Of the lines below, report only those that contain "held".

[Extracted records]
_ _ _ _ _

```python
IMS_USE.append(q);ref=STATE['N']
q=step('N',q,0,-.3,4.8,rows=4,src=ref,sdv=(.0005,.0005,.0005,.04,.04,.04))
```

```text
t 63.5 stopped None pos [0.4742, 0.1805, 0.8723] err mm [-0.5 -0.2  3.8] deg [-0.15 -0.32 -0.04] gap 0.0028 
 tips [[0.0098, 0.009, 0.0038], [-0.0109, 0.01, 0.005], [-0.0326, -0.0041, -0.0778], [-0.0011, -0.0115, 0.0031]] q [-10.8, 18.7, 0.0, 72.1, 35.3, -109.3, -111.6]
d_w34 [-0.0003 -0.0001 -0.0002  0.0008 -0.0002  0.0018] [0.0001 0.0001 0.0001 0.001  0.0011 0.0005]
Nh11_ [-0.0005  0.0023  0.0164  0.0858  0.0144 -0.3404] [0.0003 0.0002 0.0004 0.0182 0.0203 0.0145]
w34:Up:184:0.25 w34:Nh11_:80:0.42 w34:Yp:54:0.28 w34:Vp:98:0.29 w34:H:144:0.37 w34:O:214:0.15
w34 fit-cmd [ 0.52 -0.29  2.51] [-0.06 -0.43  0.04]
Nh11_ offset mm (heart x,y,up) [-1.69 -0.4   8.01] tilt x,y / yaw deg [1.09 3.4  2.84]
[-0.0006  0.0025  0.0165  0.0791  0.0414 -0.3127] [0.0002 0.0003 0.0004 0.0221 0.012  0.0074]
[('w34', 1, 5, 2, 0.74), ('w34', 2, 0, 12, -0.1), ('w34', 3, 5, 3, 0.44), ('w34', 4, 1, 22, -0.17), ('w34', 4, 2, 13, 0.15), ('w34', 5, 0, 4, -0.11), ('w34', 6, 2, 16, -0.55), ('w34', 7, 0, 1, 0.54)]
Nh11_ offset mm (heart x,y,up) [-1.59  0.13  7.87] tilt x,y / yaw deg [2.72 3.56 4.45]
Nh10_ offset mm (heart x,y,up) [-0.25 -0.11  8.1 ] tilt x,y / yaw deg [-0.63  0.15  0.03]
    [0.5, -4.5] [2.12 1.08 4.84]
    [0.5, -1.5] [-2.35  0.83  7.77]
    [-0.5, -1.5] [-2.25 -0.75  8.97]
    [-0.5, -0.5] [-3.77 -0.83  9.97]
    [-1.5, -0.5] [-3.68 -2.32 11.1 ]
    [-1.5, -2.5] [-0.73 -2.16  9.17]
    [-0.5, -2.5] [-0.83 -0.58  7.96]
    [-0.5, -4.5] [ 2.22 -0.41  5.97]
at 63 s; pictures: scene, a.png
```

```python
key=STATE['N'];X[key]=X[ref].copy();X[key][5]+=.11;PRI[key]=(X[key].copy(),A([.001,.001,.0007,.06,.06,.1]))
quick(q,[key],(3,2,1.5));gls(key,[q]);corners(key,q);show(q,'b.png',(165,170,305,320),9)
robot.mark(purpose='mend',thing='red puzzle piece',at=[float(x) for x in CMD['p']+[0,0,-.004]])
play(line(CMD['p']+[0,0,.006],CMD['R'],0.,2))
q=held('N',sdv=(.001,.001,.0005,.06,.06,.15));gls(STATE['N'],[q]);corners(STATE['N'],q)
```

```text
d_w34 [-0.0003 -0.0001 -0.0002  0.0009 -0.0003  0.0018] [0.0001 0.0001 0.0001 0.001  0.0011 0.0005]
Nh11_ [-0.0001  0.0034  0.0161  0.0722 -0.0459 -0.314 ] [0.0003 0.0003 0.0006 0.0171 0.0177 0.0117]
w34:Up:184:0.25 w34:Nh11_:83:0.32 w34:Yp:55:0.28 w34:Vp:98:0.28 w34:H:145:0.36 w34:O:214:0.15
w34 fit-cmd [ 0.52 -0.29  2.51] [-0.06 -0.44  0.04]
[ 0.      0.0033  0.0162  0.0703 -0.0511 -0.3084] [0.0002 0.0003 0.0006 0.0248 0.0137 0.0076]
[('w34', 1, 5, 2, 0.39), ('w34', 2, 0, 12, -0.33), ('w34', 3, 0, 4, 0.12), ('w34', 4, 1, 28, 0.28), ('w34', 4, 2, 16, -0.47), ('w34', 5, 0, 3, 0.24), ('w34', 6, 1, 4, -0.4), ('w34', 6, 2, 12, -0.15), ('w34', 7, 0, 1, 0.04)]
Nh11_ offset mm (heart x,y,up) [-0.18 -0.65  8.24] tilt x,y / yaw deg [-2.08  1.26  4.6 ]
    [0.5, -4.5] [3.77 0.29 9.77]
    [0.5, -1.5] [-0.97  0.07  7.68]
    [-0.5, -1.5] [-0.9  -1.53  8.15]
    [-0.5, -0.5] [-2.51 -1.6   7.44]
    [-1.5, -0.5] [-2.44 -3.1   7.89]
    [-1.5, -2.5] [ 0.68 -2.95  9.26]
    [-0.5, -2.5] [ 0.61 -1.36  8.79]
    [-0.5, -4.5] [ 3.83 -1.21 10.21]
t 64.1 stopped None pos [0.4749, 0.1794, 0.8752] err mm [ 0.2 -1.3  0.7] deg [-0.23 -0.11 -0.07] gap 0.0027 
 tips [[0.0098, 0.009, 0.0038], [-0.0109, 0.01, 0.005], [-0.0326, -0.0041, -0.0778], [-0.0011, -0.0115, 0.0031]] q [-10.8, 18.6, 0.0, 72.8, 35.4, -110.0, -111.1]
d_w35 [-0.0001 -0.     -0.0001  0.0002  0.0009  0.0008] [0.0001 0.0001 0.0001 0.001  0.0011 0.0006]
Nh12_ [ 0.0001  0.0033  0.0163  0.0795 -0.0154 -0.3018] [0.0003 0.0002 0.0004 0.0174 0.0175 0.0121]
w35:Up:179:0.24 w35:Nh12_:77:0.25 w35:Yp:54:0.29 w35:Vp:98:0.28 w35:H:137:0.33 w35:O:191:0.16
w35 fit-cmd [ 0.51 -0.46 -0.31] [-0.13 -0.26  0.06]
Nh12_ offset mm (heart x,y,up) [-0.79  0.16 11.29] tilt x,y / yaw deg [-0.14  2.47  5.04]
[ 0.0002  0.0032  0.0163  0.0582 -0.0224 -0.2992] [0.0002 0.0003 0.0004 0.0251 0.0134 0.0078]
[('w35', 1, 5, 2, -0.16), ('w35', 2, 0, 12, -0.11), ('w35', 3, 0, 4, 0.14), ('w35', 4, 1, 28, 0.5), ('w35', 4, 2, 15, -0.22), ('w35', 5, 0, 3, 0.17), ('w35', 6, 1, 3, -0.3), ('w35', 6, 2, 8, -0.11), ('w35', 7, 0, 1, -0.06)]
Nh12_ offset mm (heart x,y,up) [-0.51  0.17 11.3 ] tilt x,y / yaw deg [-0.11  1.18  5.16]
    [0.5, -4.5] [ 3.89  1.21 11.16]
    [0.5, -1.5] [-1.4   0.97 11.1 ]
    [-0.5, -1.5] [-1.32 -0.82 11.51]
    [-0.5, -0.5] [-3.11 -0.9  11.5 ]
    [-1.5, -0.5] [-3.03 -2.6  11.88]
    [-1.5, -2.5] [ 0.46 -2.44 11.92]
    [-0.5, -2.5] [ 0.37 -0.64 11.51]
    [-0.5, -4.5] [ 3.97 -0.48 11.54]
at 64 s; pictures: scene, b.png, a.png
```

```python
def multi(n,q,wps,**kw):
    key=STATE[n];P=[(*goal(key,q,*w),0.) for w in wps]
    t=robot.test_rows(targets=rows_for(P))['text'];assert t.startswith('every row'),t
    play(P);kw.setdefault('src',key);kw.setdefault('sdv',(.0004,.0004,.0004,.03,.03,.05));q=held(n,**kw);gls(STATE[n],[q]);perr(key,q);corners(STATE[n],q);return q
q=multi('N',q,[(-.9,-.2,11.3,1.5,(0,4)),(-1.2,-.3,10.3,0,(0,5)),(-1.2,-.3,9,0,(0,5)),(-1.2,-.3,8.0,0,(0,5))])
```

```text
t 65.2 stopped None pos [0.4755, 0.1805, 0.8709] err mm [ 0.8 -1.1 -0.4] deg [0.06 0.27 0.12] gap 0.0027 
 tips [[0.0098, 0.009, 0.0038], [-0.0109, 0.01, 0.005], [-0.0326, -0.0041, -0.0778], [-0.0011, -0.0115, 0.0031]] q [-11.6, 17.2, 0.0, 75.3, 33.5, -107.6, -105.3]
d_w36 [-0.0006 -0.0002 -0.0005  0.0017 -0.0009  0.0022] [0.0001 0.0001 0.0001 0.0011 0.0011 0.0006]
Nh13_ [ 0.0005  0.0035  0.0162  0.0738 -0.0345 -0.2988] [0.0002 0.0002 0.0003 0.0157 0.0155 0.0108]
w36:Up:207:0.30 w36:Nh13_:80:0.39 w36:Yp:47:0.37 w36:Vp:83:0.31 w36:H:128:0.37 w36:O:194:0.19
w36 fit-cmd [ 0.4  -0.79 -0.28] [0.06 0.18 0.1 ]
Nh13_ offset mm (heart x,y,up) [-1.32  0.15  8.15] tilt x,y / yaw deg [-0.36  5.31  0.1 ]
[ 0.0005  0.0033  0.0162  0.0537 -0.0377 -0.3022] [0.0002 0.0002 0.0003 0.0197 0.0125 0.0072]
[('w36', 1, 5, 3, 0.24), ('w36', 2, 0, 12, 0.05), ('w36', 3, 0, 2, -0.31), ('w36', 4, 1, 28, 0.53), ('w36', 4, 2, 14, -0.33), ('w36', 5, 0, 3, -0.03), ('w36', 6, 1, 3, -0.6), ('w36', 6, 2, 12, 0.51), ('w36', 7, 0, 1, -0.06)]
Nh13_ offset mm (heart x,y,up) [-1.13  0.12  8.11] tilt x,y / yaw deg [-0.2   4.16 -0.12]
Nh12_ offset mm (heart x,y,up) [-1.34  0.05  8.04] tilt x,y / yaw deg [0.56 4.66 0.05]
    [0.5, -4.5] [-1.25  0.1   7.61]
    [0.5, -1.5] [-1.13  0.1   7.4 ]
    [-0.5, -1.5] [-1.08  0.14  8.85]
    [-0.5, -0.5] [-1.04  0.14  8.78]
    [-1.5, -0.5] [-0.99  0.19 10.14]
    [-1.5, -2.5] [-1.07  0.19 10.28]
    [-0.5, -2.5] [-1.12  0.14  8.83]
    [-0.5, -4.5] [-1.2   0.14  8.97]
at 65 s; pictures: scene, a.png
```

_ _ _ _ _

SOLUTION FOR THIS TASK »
q=held('N',sdv=(.001,.001,.0005,.06,.06,.15));gls(STATE['N'],[q]);corners(STATE['N'],q)
    play(P);kw.setdefault('src',key);kw.setdefault('sdv',(.0004,.0004,.0004,.03,.03,.05));q=held(n,**kw);gls(STATE[n],[q]);perr(key,q);corners(STATE[n],q);return q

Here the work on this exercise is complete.